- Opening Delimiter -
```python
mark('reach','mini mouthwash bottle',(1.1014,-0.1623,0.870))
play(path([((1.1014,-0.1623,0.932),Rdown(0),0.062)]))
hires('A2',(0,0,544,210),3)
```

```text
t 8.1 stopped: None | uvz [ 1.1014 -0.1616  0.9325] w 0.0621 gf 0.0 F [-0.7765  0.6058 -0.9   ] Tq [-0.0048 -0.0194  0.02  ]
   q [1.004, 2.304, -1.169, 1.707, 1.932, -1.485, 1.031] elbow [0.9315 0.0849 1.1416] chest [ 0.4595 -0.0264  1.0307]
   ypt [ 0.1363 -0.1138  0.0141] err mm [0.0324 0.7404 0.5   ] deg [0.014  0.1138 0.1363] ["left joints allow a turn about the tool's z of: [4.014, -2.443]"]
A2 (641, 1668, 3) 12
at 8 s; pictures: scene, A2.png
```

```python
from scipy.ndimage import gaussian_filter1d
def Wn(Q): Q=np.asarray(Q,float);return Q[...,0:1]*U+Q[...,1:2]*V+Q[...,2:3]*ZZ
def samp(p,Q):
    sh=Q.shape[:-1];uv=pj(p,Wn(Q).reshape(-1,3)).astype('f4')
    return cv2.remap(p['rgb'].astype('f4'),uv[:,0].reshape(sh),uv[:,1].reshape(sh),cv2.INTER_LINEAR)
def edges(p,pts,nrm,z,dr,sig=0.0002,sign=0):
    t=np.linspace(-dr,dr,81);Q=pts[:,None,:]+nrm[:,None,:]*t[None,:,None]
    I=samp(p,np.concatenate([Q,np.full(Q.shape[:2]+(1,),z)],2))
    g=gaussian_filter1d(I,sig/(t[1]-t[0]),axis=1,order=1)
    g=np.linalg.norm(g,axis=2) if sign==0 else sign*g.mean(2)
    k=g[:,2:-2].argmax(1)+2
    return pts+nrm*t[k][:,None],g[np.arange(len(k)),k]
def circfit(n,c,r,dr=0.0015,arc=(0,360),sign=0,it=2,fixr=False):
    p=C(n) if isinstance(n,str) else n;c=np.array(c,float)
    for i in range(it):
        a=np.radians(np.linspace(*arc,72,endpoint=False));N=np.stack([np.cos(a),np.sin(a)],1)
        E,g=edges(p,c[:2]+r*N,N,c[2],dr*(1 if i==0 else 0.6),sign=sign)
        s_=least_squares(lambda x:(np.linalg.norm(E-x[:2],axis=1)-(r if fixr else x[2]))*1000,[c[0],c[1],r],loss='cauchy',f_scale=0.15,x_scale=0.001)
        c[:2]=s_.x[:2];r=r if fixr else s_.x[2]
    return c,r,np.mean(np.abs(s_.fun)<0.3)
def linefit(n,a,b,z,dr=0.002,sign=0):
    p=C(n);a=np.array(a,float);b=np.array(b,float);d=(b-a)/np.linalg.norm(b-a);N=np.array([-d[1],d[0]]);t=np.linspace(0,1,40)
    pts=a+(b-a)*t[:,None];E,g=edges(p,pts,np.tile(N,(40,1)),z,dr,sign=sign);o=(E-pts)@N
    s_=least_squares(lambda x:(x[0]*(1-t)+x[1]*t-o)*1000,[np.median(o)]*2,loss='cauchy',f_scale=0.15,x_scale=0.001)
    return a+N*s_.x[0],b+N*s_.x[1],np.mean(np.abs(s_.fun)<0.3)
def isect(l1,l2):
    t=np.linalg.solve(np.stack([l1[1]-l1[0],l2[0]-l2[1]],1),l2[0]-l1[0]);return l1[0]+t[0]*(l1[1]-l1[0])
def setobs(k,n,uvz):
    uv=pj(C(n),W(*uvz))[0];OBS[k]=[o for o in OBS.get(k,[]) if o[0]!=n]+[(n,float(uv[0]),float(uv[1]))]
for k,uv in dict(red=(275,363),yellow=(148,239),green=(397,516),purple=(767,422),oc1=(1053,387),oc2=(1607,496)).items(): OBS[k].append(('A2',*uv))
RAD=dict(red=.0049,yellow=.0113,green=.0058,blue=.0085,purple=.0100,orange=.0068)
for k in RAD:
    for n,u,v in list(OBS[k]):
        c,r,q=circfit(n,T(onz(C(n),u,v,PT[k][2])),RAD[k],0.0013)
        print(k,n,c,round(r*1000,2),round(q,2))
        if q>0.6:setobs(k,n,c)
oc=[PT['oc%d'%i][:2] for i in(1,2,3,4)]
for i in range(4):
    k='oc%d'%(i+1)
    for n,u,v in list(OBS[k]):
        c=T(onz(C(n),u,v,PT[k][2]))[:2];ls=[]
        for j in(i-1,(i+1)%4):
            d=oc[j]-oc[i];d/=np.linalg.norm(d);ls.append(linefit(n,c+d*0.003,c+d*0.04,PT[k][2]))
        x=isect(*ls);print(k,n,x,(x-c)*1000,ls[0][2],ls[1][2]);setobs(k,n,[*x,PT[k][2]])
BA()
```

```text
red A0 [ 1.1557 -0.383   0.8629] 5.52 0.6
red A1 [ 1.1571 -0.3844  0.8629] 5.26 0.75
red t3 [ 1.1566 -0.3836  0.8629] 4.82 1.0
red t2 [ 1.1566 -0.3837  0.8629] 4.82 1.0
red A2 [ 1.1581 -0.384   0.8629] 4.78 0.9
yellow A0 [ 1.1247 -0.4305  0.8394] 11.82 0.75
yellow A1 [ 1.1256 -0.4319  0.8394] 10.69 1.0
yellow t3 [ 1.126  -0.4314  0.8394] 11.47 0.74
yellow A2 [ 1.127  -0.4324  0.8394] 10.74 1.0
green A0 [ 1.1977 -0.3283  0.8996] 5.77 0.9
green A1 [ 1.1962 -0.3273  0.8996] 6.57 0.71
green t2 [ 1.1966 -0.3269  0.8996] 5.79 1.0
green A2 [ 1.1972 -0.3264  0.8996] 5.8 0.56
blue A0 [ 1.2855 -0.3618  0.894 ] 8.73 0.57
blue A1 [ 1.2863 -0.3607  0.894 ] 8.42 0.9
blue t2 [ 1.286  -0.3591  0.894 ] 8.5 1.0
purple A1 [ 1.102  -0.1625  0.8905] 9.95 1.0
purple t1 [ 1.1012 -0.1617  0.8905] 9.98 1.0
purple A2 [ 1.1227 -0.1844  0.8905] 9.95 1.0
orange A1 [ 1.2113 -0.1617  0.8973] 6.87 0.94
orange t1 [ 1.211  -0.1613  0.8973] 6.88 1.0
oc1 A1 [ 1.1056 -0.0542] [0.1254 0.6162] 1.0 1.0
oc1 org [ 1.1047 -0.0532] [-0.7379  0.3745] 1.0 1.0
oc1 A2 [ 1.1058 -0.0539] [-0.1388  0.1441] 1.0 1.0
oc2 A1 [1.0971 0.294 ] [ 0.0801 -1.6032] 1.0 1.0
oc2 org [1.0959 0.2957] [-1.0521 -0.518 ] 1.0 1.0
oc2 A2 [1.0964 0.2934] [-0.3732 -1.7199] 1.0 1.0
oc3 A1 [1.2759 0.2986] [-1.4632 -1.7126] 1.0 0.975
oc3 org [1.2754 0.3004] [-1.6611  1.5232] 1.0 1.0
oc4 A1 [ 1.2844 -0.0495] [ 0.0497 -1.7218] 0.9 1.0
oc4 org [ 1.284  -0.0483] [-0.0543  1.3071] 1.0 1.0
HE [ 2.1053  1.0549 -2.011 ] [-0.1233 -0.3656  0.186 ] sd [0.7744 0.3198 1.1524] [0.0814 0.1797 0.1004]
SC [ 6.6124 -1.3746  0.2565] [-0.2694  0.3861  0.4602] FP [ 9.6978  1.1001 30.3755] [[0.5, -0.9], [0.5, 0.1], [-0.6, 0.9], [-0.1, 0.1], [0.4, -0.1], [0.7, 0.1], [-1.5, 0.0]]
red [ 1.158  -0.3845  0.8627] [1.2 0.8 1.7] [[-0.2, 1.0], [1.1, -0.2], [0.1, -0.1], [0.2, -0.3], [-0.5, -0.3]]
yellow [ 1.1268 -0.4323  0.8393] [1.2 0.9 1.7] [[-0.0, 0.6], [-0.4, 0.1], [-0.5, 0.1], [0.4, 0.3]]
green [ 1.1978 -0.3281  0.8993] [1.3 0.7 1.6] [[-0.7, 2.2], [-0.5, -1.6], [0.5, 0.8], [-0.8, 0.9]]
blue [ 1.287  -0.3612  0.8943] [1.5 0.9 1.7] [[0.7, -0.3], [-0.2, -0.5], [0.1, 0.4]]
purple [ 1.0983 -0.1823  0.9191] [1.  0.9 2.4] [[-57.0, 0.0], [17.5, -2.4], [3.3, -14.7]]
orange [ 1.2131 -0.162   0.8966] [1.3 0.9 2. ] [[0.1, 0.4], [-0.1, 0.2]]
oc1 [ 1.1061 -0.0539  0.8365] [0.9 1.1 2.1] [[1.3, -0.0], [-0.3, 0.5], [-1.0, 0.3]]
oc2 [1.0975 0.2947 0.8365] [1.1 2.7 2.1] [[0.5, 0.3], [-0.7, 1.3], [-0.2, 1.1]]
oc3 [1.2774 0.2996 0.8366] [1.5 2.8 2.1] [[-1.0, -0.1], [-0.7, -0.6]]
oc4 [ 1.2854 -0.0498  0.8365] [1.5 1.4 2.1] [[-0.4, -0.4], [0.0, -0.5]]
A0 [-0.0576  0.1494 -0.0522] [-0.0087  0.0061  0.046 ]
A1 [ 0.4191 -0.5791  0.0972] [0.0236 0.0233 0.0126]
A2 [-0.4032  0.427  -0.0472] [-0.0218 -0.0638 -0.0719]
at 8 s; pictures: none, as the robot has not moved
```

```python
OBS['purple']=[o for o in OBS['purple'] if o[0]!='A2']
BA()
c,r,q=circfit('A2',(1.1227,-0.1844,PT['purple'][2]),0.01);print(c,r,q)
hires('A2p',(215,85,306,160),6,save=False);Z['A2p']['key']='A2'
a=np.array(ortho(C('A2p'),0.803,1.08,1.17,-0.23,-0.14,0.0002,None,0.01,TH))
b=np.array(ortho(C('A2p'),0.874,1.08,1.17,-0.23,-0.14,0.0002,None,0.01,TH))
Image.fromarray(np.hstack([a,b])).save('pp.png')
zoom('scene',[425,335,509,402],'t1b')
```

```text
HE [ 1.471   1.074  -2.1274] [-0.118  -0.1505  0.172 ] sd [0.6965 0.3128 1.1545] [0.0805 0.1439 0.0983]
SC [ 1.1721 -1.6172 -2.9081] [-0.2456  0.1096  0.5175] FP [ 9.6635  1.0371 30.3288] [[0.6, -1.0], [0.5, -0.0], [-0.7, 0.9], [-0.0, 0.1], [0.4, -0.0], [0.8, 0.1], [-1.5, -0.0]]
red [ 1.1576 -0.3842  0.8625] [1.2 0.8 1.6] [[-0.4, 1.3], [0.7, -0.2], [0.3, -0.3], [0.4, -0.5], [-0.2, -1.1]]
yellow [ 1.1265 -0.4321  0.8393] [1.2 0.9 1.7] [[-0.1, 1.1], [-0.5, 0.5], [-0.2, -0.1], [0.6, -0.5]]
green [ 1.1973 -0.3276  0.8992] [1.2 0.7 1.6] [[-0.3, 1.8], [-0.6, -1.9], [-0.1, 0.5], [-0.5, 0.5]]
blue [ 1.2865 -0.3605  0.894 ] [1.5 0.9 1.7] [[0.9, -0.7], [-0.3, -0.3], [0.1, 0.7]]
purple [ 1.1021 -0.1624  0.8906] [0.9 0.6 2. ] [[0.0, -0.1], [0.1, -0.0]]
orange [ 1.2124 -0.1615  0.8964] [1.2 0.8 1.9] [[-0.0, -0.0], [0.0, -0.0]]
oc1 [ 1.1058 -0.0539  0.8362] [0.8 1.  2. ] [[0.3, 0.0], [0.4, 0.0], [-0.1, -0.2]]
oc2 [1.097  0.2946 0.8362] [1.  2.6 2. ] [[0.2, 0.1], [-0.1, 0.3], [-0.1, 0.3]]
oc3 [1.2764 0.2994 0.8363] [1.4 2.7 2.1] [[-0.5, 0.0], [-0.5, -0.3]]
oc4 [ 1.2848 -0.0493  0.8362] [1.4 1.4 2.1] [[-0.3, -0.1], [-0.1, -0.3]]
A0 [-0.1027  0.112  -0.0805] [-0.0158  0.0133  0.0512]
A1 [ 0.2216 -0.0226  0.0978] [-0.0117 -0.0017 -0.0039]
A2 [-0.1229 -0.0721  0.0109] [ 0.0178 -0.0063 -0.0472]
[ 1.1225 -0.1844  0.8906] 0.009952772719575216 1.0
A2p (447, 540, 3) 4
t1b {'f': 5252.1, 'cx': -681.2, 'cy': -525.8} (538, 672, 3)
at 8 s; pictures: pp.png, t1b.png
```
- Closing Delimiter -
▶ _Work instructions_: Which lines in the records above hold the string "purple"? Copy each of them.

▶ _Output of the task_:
for k,uv in dict(red=(275,363),yellow=(148,239),green=(397,516),purple=(767,422),oc1=(1053,387),oc2=(1607,496)).items(): OBS[k].append(('A2',*uv))
RAD=dict(red=.0049,yellow=.0113,green=.0058,blue=.0085,purple=.0100,orange=.0068)
purple A1 [ 1.102  -0.1625  0.8905] 9.95 1.0
purple t1 [ 1.1012 -0.1617  0.8905] 9.98 1.0
purple A2 [ 1.1227 -0.1844  0.8905] 9.95 1.0
purple [ 1.0983 -0.1823  0.9191] [1.  0.9 2.4] [[-57.0, 0.0], [17.5, -2.4], [3.3, -14.7]]
OBS['purple']=[o for o in OBS['purple'] if o[0]!='A2']
c,r,q=circfit('A2',(1.1227,-0.1844,PT['purple'][2]),0.01);print(c,r,q)
purple [ 1.1021 -0.1624  0.8906] [0.9 0.6 2. ] [[0.0, -0.1], [0.1, -0.0]]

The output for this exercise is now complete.